Par ailleurs, réfléchir à une télévision en partenariat avec un pays arabe, à destination du public arabophone ou imaginer une chaîne de divertissement d'abord destinée à la jeunesse sont effectivement des orientations stratégiques avancées par le ministre qui méritent d'être étudiées.

En revanche, l'objectif affiché consistant à développer les « synergies possibles entre les différents opérateurs, nationaux et à vocation internationale, mettre à profit les possibilités nouvelles des chaînes numériques, par exemple la future chaîne d'information de France Télévision », ne paraît guère avancé dans la mesure ou, semble-t-il France télévision a tendance à vouloir placer France télévision sur des bouquets de chaînes publiques. Cette volonté n'est pas forcément illégitime mais devrait être englobée dans une stratégie d'ensemble.
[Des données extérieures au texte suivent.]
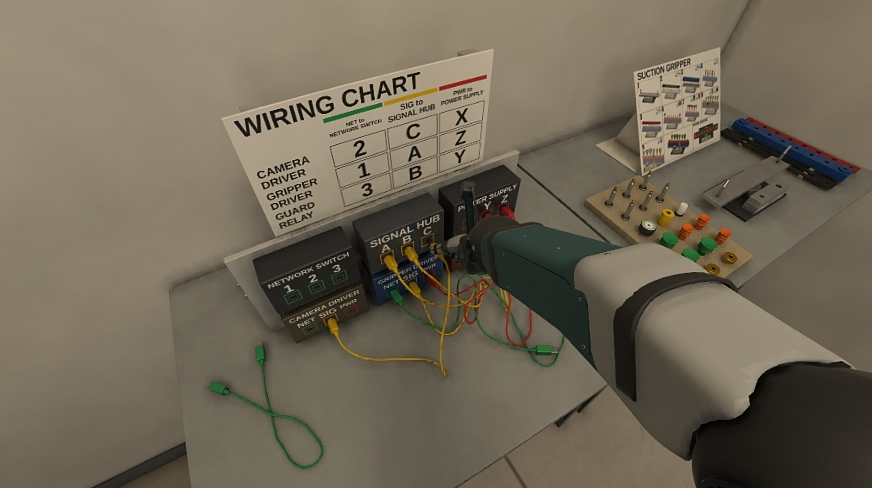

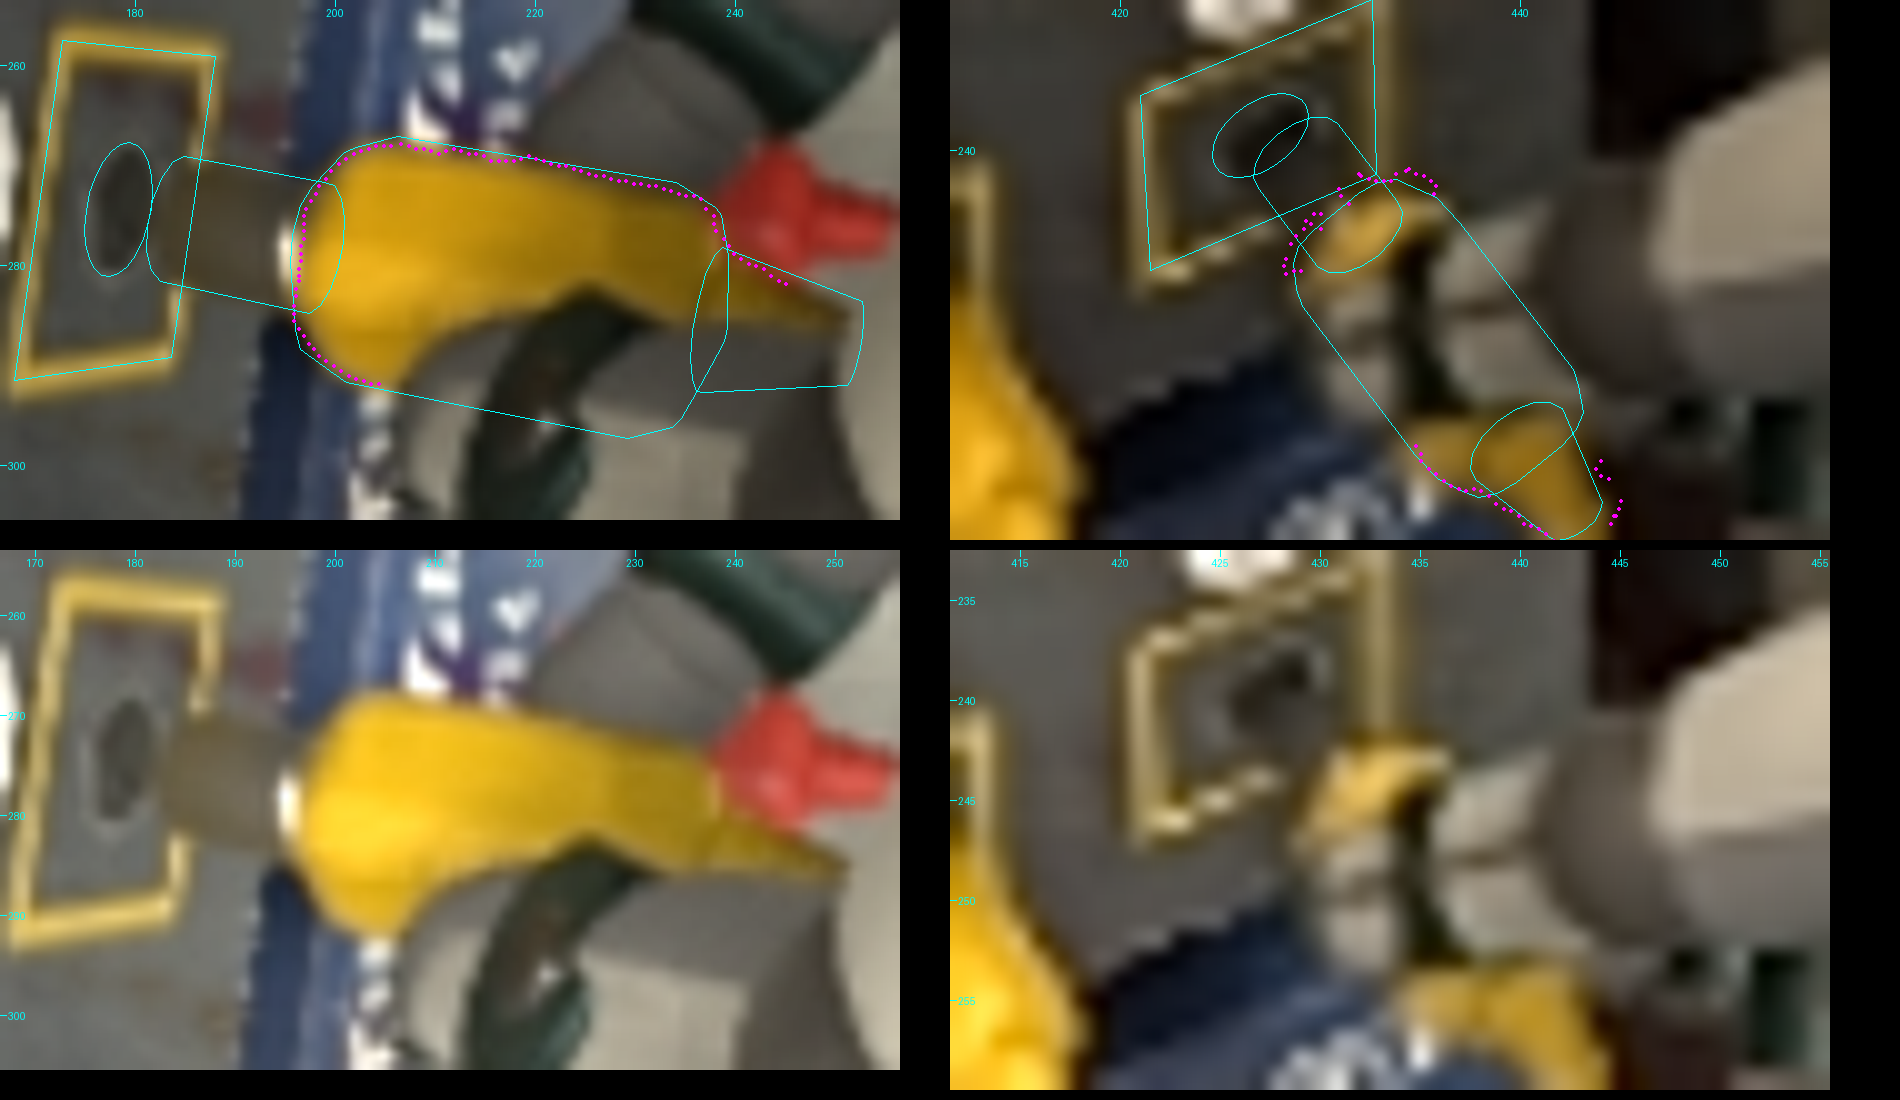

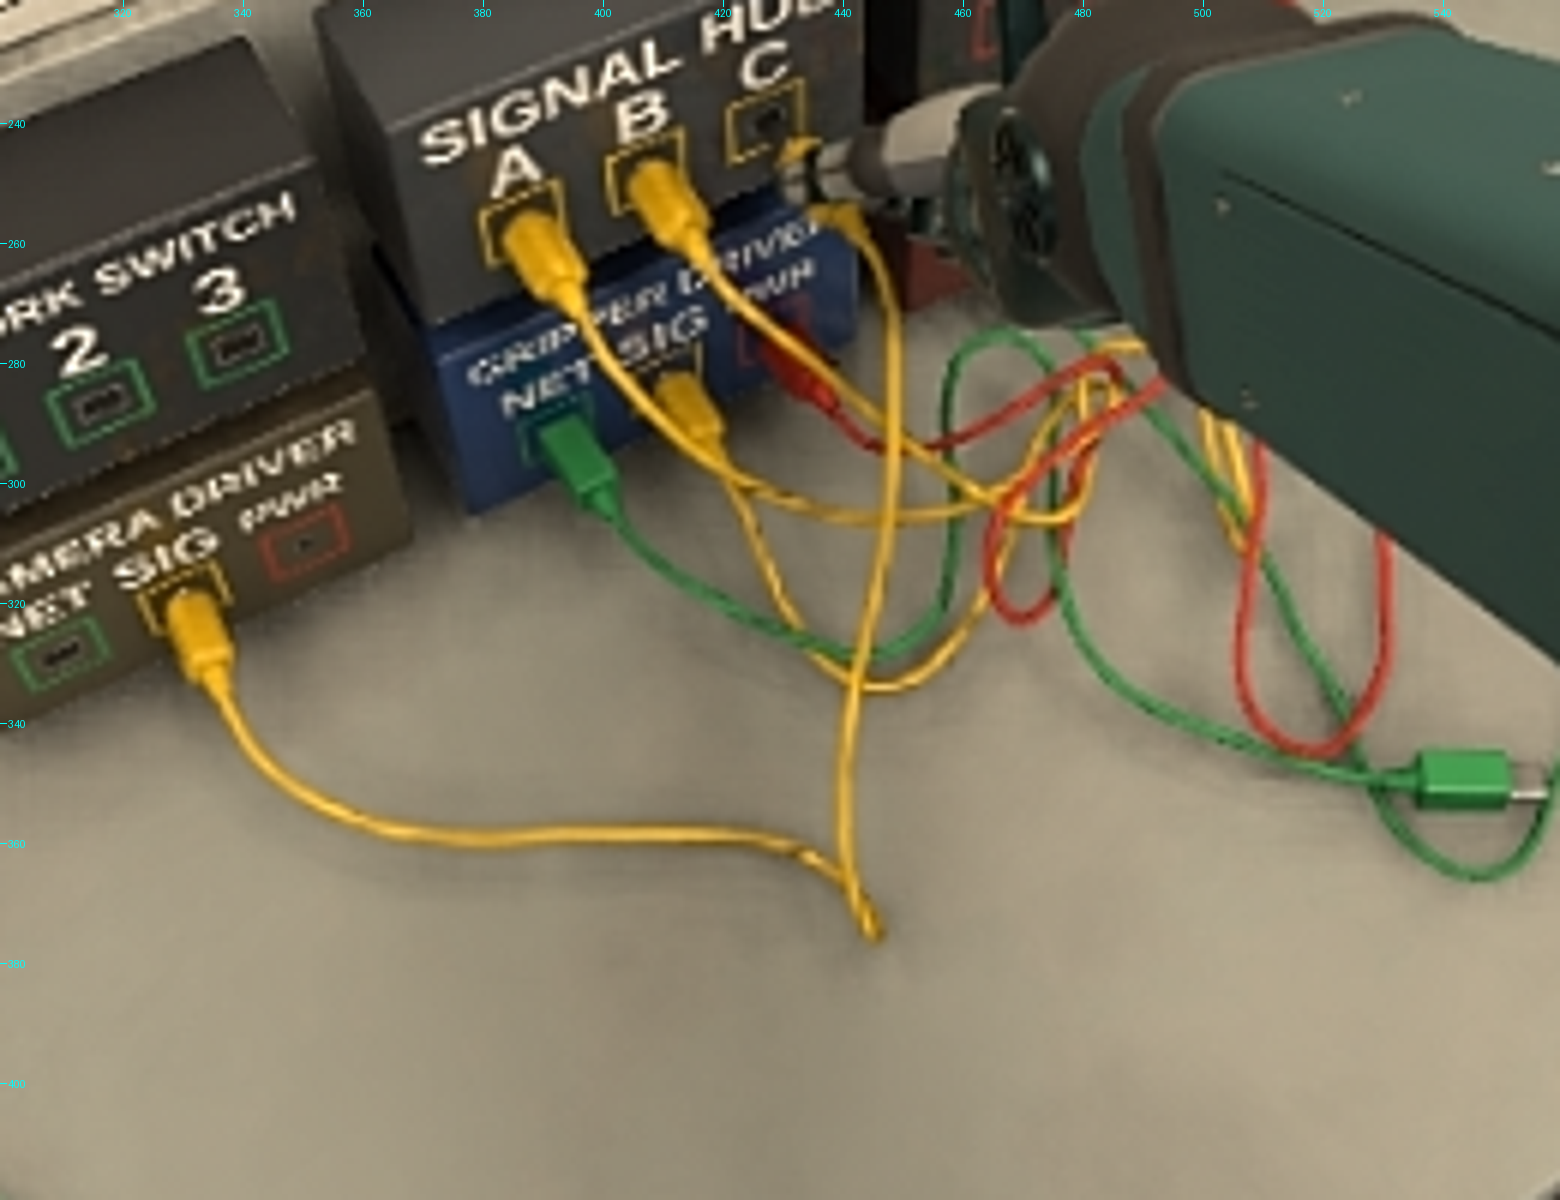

En dernier lieu, la façon dont s'est effectué le remplacement de Jean Stock 7( * ) à la tête de TV5, a donné lieu à quelques tiraillements entre la France et ses partenaires francophones, manifestement irrités par le fait qu'on ne leur ait pas laissé le choix . A ces grincement externes se sont ajoutés des frottements internes : Serge Adda de Canal + horizons, le candidat finalement choisi n'était pas celui de France télévision actionnaire muet de TV5 et sans doute quelque peu frustré de ne pouvoir resserrer ses liens avec sa filiale théorique.

Bien que sachant que BBC WorldWide bénéficie d'un budget de 760 M€ plus de trois fois supérieur à celui que la France consacre à l'audiovisuel extérieur (234,4 M€), votre rapporteur spécial estime qu'il conviendrait au préalable de développer les synergies entre tous les acteurs de l'audiovisuel extérieur, ce qui lui semble loin d'être le cas tant au niveau national que sur le terrain à l'étranger.